千栄子に追いうちをかけるように、舞台上でもギクシャクし出す。

「それでも芝居のほうで、わたくしとうまくいきを合わせてくれていましたら、まだ芝居に置いてもらったかもしれませんが、それまではパッと出る、呼吸がトントンといきましてちゃんと合うものを、フッと間をはずされてしまうんです。わたくしたちの芝居は、アドリブでパッパッとやってゆくのですから、これでは舞台がつとまりません」(同)

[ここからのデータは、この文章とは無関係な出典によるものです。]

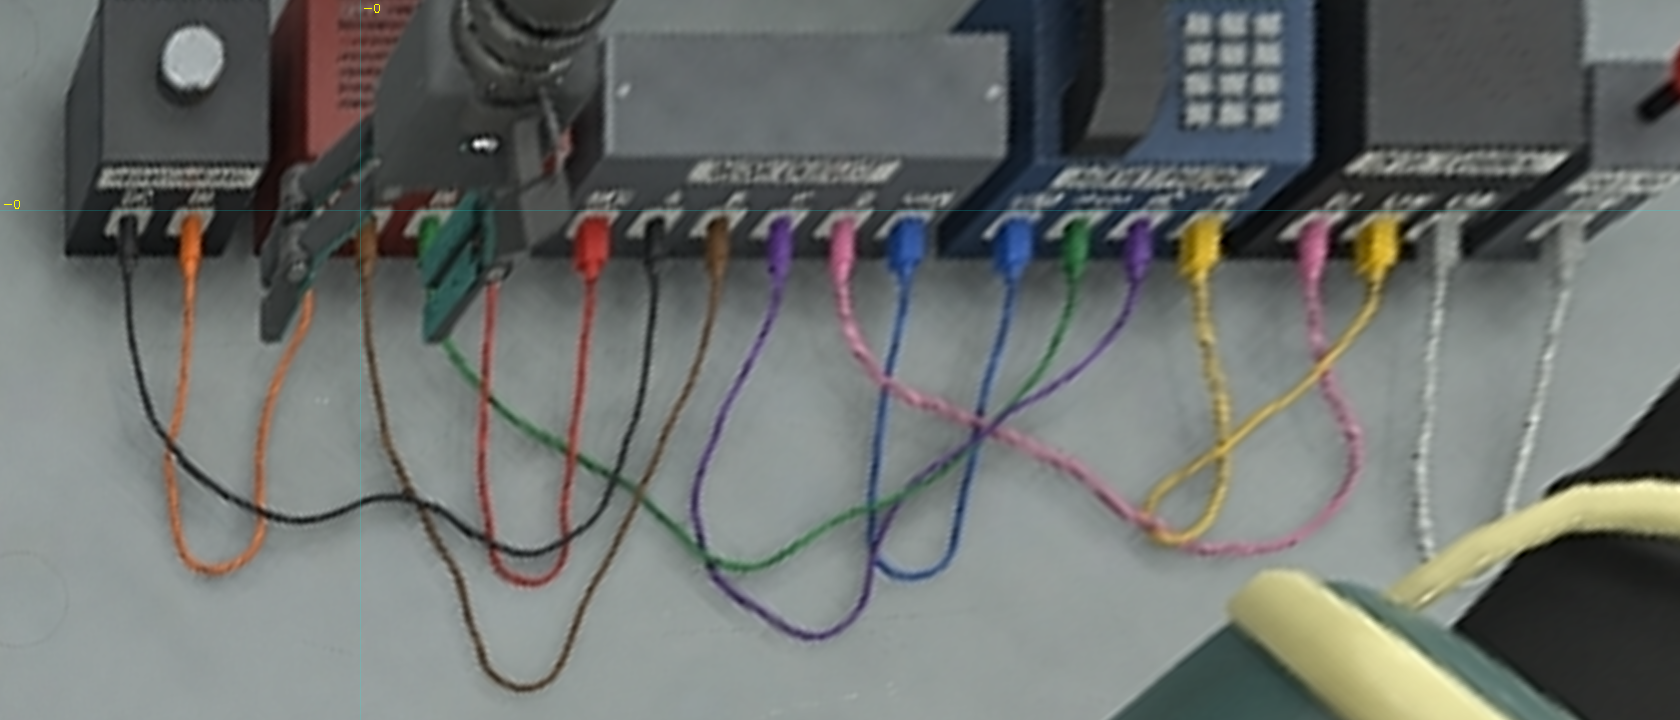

なんども同様な出来事が続き、我慢の限界を迎えた千栄子は、ついに爆発する。

「ちょっとした舞台のしぐさに難くせつけていじめるのです。その度にこちらから部屋へあやまりに行くと、ぼろくそに言って、お前が自分で一膳の飯でもくらえたら、おれは逆立ちして、道頓堀から銀座まで歩いてやるわ、と言いますから、とうとうおしまいに、わたくしあんたさんと別れまして、10ぱいのご飯いただいてごらんにいれます、と申しました。これが20年間の夫婦生活ではじめての口答えです」(同)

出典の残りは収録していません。